I have an algorithm that generates a list of intervals. The algorithm is run m times. Lets mark the intervals as tuples (s1, e1), (s2, e2), .., (sn, en)
. It is possible to add the run ID to the tuple (though I don't think it helps).
The goal is to "clean" spurious ranges (appearing in few runs) and to find groups of at least k almost perfectly overlapping intervals out of m runs of the algorithm, where k is close to m. E.g. if we have 10 runs, k will be 7-9.
By almost perfectly overlapping I mean >0.95
overlap, but exact requirement is user-defined (won't be 0.5 or such). The overlap should be between all intervals in the group (i.e. intersection). However, since I am trying to translate an eyeball analysis into exact requirements this requirement might be too strong ..
The differences in the intervals generated by multiple runs of the algorithm stem from a random factor (seed) as well as slightly different ranges may passing requirements, therefore there is some 'wiggling room' in the results. It also detects some ranges infrequently (think local minima), ranges which should be ignored as spurious.
The origin of the problem is running multiple times some algorithm that searches a range for "interesting" areas. By the nature of the algorithm, each run may return slightly different ranges as well as, at times, a range not seen before.
The intervals can be viewed as integers, though in reality the intervals I get may be real number in any range. I assume I can always use a min-max scaler to, for example, have the ranges have (approximated) integer values in the 0-1000 range or similar.
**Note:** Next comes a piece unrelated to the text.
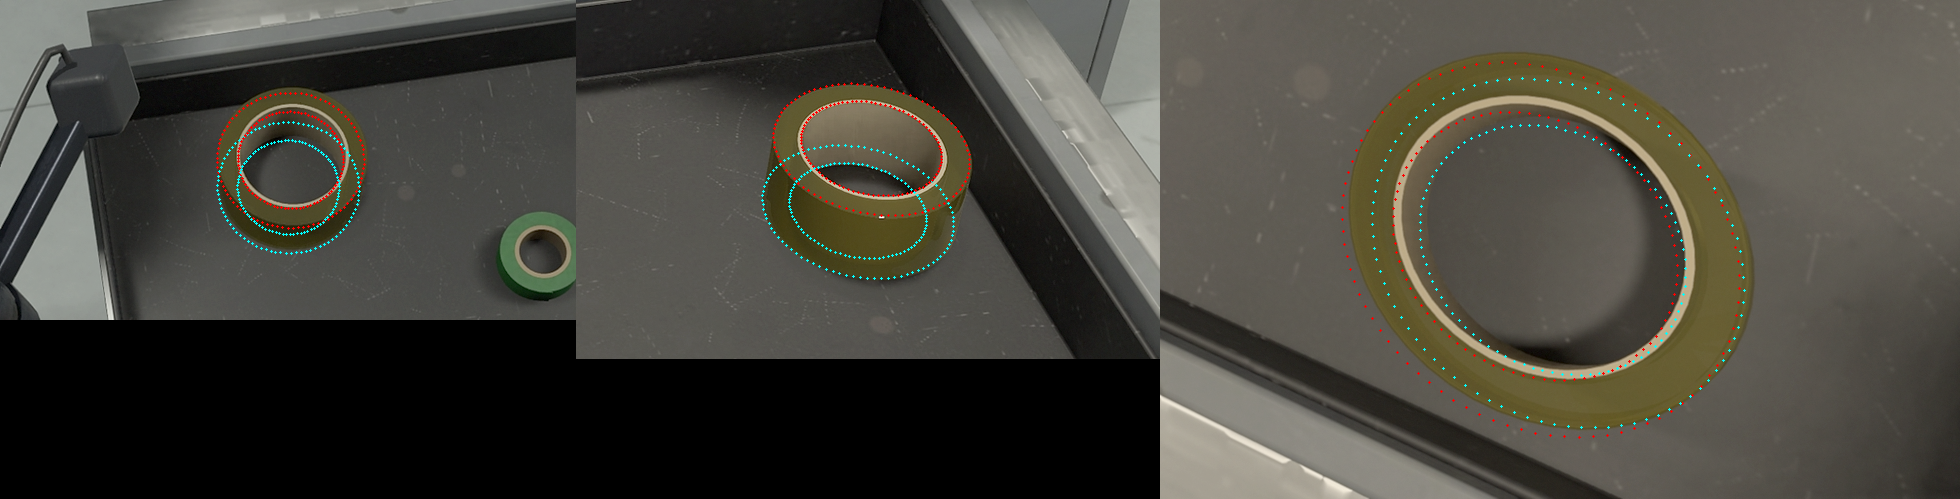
Below is a (very simple) example of the problem marked as I would do manually. The three green intervals and the three red intervals should be reported as groups, whereas the other three are a group on their own. The overlap of the blue interval is too small. The Yellow interval is not "similar" to the red ones in size.
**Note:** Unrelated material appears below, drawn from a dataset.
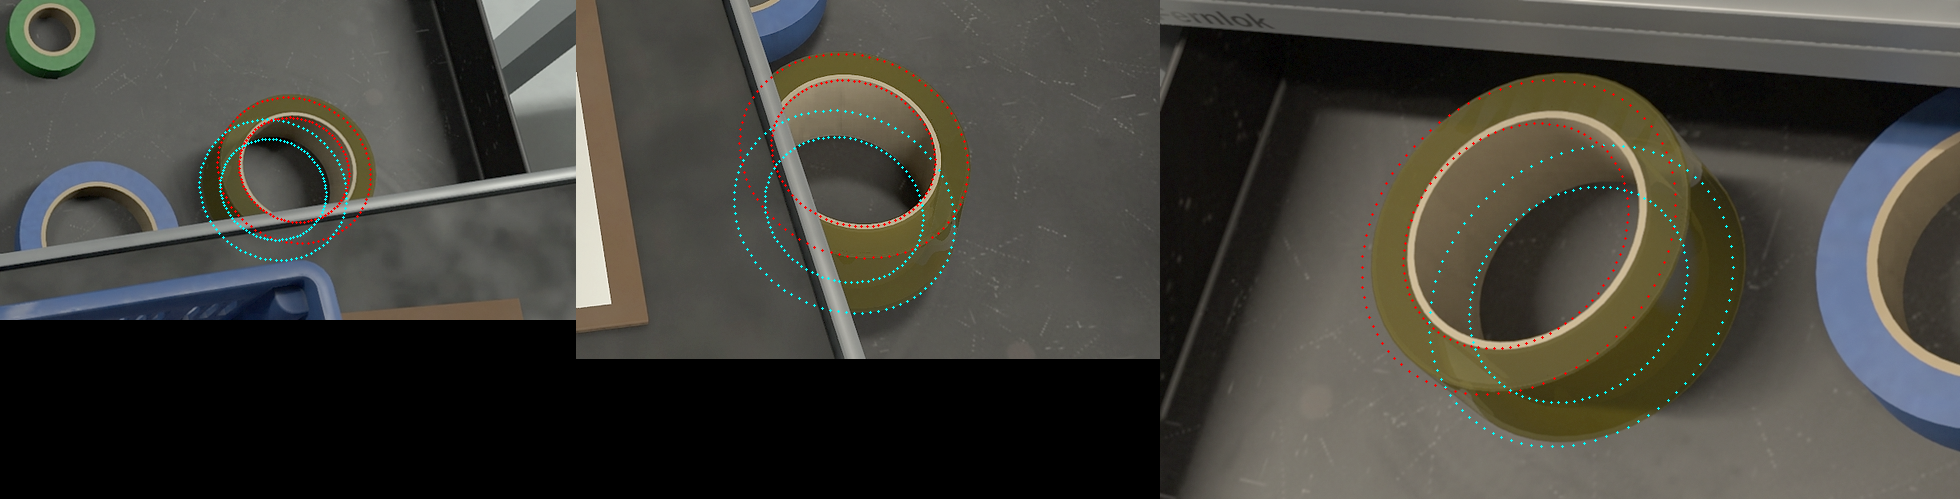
There may be problems like in the diagram below which I am not sure how to address. The green (bottom) interval and the one above it are certainly "the same" as are the red one and the one below, however the green and red are already too far apart to be considered a group.
My initial idea was to build an interval graph. On that I can greedily find the point at which most intervals intersect, than somehow (no clear idea how yet) I would remove intervals which should not belong to the group. Once done I remove the group from the graph and repeat.
Another method I thought about, but which is O(N^3) (and not guaranteed to yield a good result) is to calculate the overlap of all pairs, selecting the best and merging (union? intersection? average start/end?) then repeating until there are no more "interesting" overlaps.
I consider an overlap interesting if it is larger than some percentage, e.g. 95%.
Are there any algorithms already achieving something similar? Any direction someone can point me in?